マンションに到着するとまだ眠っている奏太を再び抱え、自宅へ向かう。

そして奏太を布団に寝かせると、俺は苛立ったままソファーに腰を下ろした。

テーブルの上には開いたままのノートパソコンがある。

家族の再出発は、いまからでも間に合うだろうか。/連続小説 第22話の画像

出典 : Upload By 連続小説『夫婦の言い分』

一時保育をする奏太が不安にならないように、園内が明るくて、先生が優しくて、そんな託児所がないか昨夜ずっとネットで探していた。

「ともだちっこ」を見つけたあとも、本当に安心して預けられそうか、口コミサイトを見て回った。その上で今日、奏太を預けた。

トラブルがなければ17時に「お待たせ」って奏太を迎えに行くはずだった。

でもトラブルは起きた。それは仕方のないことだし、それをまとめるのが俺の仕事でもある。

仕事は大変なこともあるけど、それでも好きで働いてる。

でもそれだけじゃない。

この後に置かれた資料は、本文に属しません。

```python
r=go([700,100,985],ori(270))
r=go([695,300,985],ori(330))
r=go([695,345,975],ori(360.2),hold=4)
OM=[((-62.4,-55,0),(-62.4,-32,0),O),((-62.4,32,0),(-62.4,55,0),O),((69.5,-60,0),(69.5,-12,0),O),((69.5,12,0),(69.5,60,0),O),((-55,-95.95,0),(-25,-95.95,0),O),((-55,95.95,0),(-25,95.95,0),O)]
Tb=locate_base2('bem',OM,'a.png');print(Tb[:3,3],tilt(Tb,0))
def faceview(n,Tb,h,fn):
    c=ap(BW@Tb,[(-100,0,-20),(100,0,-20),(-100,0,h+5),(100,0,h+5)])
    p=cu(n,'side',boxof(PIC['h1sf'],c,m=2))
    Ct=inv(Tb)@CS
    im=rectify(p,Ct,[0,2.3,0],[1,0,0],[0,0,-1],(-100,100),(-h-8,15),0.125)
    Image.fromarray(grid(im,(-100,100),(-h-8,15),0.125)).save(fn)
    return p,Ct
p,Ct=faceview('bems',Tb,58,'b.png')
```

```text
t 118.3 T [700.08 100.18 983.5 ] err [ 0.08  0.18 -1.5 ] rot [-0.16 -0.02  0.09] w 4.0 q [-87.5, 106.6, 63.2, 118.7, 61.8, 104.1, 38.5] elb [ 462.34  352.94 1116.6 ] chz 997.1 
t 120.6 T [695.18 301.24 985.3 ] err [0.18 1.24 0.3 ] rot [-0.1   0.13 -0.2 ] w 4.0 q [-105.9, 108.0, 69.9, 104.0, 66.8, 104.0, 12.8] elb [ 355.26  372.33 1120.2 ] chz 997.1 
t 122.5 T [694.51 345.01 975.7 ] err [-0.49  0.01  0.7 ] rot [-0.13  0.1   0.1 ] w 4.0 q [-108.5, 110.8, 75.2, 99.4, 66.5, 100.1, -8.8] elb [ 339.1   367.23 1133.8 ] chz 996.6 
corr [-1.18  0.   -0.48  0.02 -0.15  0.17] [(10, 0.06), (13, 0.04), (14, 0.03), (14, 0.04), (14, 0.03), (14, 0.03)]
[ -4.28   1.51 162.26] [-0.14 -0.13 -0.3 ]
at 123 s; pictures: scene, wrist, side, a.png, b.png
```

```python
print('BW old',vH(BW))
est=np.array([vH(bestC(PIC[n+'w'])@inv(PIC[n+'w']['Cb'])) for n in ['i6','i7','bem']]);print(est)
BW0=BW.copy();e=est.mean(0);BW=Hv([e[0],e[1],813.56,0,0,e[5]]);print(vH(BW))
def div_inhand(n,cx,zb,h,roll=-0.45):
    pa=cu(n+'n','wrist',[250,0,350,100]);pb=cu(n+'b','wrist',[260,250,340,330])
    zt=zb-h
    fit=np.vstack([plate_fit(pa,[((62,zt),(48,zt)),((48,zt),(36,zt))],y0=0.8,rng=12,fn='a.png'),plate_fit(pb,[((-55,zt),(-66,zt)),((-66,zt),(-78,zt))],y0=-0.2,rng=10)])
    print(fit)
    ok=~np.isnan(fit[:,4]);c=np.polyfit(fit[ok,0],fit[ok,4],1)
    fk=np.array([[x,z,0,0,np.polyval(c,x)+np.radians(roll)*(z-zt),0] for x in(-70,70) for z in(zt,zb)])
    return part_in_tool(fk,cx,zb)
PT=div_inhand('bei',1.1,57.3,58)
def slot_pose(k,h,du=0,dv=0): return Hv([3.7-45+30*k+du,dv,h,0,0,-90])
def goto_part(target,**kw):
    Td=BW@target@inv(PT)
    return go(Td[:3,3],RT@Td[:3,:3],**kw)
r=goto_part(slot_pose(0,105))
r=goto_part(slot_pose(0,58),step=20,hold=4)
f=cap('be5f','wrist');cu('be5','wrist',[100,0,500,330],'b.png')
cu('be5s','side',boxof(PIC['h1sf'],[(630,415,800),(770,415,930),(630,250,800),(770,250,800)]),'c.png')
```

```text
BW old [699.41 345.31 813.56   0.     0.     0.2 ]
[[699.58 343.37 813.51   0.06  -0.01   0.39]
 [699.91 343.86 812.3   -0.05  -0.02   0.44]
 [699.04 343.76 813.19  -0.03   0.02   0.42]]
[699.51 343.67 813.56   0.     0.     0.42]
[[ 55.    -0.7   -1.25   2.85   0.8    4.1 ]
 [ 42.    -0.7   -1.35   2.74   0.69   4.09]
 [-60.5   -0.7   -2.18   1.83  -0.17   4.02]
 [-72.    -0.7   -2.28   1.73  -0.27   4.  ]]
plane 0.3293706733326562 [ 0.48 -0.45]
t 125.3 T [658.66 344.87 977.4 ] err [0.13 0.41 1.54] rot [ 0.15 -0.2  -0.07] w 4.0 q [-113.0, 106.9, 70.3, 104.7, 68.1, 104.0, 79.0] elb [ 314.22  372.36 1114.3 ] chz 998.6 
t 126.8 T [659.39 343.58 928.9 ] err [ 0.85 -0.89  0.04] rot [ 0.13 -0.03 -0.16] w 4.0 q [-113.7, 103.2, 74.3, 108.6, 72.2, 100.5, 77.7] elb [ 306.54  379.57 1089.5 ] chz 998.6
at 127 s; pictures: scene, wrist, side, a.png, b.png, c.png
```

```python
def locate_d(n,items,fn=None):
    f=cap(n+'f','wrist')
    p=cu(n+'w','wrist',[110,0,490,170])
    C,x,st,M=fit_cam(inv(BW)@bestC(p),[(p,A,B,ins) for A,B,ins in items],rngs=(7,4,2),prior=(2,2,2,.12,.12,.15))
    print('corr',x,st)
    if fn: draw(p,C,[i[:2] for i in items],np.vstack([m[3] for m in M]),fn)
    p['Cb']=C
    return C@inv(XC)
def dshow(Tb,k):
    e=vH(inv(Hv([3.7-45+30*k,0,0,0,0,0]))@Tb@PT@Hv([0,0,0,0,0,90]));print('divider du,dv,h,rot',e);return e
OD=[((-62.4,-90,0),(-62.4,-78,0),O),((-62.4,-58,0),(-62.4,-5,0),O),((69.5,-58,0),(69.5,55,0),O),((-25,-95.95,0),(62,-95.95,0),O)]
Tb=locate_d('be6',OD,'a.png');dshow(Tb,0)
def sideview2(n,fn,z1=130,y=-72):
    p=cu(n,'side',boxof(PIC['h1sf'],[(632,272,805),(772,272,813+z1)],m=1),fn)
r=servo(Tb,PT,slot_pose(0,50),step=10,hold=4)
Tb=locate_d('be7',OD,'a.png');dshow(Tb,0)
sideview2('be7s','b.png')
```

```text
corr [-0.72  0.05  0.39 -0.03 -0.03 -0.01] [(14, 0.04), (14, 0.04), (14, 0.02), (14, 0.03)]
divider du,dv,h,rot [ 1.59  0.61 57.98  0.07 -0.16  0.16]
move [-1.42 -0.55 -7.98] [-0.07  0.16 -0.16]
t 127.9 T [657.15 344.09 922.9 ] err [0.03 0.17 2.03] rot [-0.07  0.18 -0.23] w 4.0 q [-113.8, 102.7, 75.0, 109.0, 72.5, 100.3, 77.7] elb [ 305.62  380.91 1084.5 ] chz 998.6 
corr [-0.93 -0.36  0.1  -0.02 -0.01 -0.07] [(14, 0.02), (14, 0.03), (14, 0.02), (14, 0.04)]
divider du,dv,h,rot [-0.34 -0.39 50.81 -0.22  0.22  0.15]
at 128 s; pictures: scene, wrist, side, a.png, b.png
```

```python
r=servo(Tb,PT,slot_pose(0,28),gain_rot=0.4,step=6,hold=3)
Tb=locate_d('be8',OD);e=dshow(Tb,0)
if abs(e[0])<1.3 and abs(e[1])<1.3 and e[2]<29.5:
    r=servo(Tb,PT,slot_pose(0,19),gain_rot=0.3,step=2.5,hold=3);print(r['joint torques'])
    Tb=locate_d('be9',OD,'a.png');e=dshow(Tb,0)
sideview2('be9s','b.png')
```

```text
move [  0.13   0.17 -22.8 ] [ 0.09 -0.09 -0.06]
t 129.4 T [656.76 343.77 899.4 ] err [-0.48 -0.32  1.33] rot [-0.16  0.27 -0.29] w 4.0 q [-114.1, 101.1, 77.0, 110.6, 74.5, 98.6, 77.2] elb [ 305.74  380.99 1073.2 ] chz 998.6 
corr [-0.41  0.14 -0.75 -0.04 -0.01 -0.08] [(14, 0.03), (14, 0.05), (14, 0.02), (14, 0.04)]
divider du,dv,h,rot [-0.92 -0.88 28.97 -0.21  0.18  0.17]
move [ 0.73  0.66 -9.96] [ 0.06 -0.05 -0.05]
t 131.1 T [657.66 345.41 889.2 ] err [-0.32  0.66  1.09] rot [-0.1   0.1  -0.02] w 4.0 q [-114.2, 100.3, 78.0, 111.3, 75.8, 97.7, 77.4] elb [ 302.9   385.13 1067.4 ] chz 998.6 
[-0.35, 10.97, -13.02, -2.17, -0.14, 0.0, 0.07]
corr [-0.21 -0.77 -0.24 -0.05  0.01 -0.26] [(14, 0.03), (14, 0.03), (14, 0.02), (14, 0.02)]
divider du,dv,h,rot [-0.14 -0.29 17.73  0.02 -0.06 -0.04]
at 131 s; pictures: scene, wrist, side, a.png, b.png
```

キリコと結婚して、奏太が産まれて、より一層仕事を頑張ることができている。

会社の状況も含めて、俺のそういう気持ちもキリコに話したかった。

話したかったのに、いざ向き合うと難しかった。

病室に着いて、開口一番「ごめん」も言えなかったし、興奮気味のキリを前にして、自分も冷静に話せなくなっていった。

気持ちが落ち着かなくて、お茶でも飲もうかと立ち上がろうとした時、スマホが鳴りだした。

社長からだった。

満「…お疲れ様です」

社長「お疲れ。ケンゾーから聞いたよ。大変だったな」

満「あー…はい」

社長「セノーチェの岡田さんからも電話が来て、良い撮影だったって喜んでたよ。